Tenho pensado muito sobre relevância, aquilo que é realmente importante e não pode ser trocado, assim, sem mais nem menos. Ou, segundo a Wikipédia,   tudo o que merece atenção e é pertinente. Mas até mesmo a minha personalidade pragmática e lógica (algo entre uma máquina de lavar e um liquidificador ou uma mistura do Dr. Spock com o Dr. House) anda meio espantada com o movimento das coisas.

A velocidade oferecida pelas mídias sociais, a liberdade usada como máscara para os desejos e a total falta de profundidade nos assuntos, me fazem pensar se não entramos, talvez emocionalmente cedo demais, no trem-bala que não permite apreciar a paisagem. E surge a pergunta: afinal, o que é relevante?
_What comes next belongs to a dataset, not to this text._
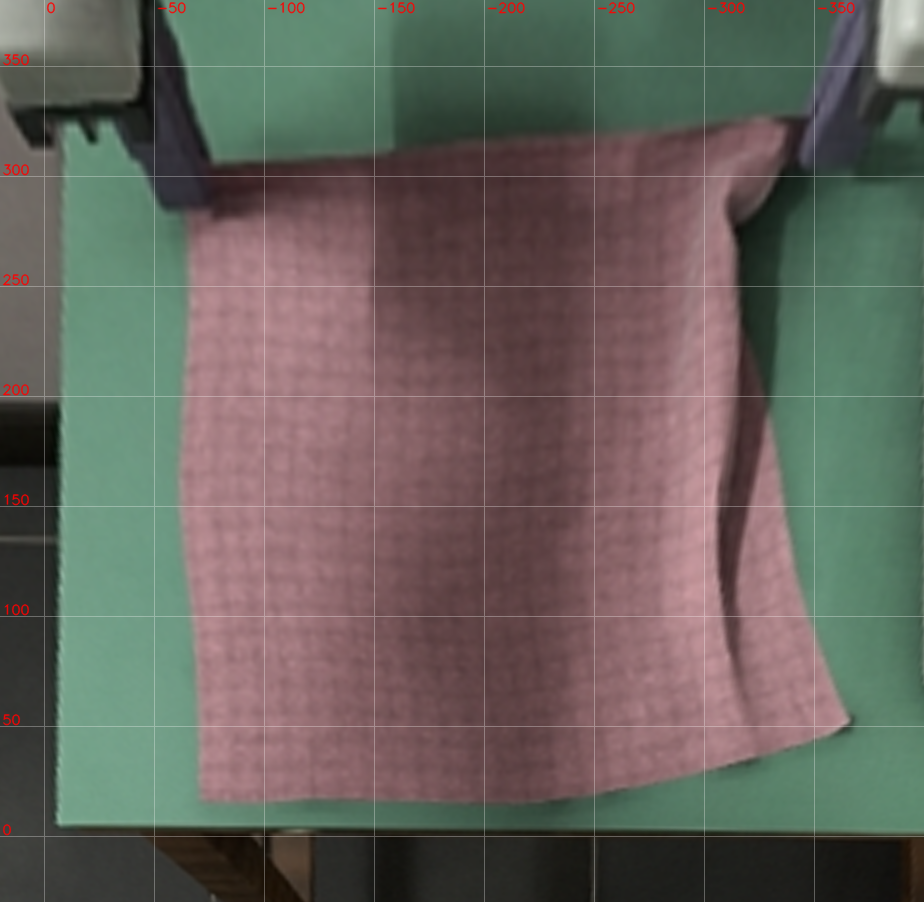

"Indivíduos frágeis”, destinados a conduzir suas vidas numa “realidade porosa”, sentem-se como que patinando sobre gelo fino; e “ao patinar sobre gelo fino”, observou Ralph Waldo Emerson em seu ensaio Prudence, “nossa segurança está em nossa velocidade”. Indivíduos, frágeis ou não, precisam de segurança, anseiam por segurança, buscam a segurança e assim tentam, ao máximo, fazer o que fazem com a máxima velocidade. Estando entre os corredores rápidos, diminuir a velocidade significa ser deixado para trás; ao patinar em gelo fino, diminuir a velocidade também significa a ameaça real de afogar-se. Portanto, a velocidade sobe para o topo da lista dos valores de sobrevivência.
A velocidade, no entanto não é propícia ao pensamento, pelo menos ao pensamento de longo prazo. O pensamento demanda pausa e descanso, “tomar seu tempo”, recapitular os passos já dados, examinar mais de  perto o ponto alcançado e a sabedoria (ou imprudência, se for o caso) de o ter alcançado. - Zygmunt Bauman em Modernidade líquida.
Uma triste verdade é que a chamada "Geração Y", a geração de jovens nascidos entre o fim da década de 1970 e a metade da década de 1990, não vingou nem nas expectativas, nem nos resultados. O mundo pode ser cruel com os sonhadores ambiciosos. Frases motivacionais e de autoajuda não funcionam em um centro pessoal acelerado ou distante de seu próprio núcleo formativo.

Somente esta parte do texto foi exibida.